第90話 ずっとしたかったはずの訣別
どうする?
拒否するか?
色々考えた。
やれない理由は無い。
ワンタッチだ。
俺のメールアドレスについては牝豚は知らない。
この番号をブロックしたらもう、コイツとの連絡経路は切れる。
むしろそうすべきなのかもしれない。
だけど
俺はその電話を受けた。
すると
『もしもし天麻、どこにいるの!? 帰って来なさい!』
途端に高圧的なカスの声が流れて来た。
俺は生ごみと相対してる気分で
「帰らないよ。……さっき署名した書類にも書いてたろ?」
『は?』
心底驚いた声。
馬鹿か。
「……親権変更手続きが完了するまでの間、子は、原則として、ホテル郷間殿において生活するものとする。……だっけ?」
詳しい文面を暗唱する。
本来は一緒に書いていた、このホテルの住所の部分は面倒なので省略して。
牝豚が署名した文書に、そういう記述があったんだ。
だから牝豚は、俺がこのビジネスホテルにいることについて文句を言う権利が無い。
俺の言葉に牝豚は
『嘘おっしゃい!』
脊髄反射でヒスる。
気持ち悪い……
「嘘じゃねえよ。
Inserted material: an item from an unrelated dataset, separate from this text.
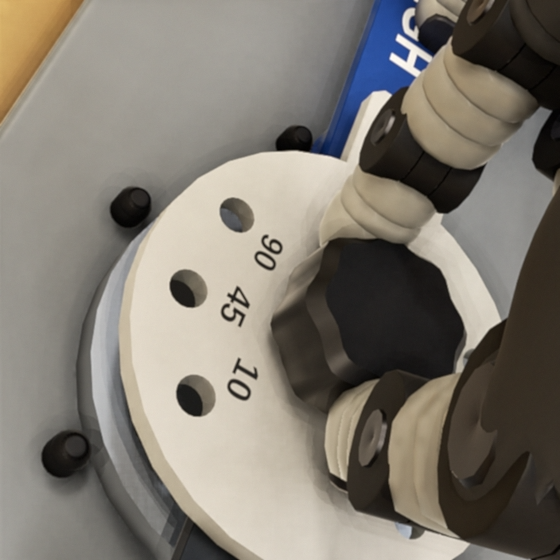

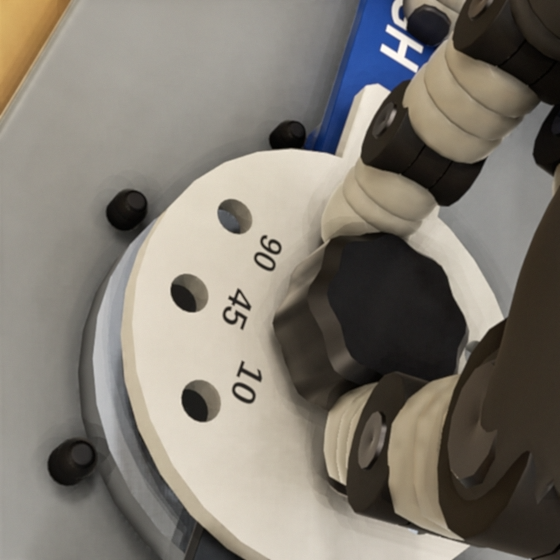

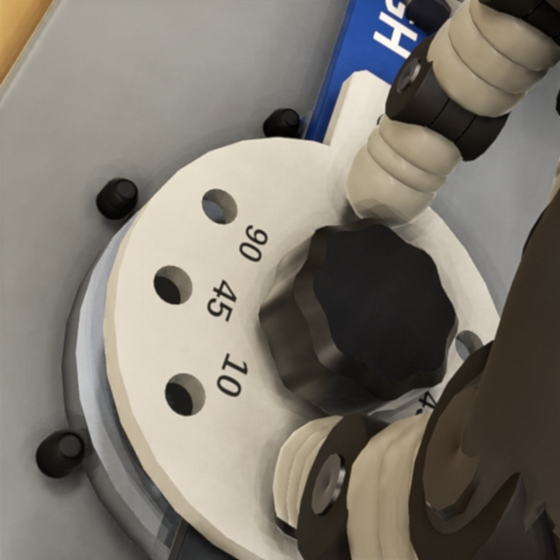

てめえの署名した文書の写し貰ったろ? それを1億回読み返せ」
そう言って俺は通話を切断した。
そしてその番号をブロックしようとしたら
すぐさままた電話がかかって来た。
発信者は「パラサ伊藤」さん。
……ったく。
少しイラつきながら、再び繋ぐ。
すると今度は
『母親を見捨てるってどうなの!? あなたは私から生まれたのよ!?」
泣き落しでもする気なのかね。
そんな寝言をほざいてくる。
そんなもんには俺は
「別に頼んでないんだが? しかもお前、父さんを裏切って他の男の種で俺を孕んだんだよな!?」
……俺の言葉に。
電話の向こうで息を呑む音が聞こえた気がした。
こいつ、俺が托卵の事実を知らないとでも思ってたんだな。
なので
『……何故それを……? さてはあの男ね!? 最低! 子供にそんなことを言うなんて!』
……喚きだした。
父さんが卑怯な手段を使ったとでも言いたいのか。
何がだ。
何故自分の種でも無い子供に「お前は俺の子じゃない」って言ってはいけないんだ?
事実なのだし、そうしないと自分の権利が守れないだろ。
悪いのは托卵を企んだお前だろうが! 全て!
俺が托卵の事実を知ったのは、おばあさんが息子の権利を守ろうと釘を刺しに来たからだ。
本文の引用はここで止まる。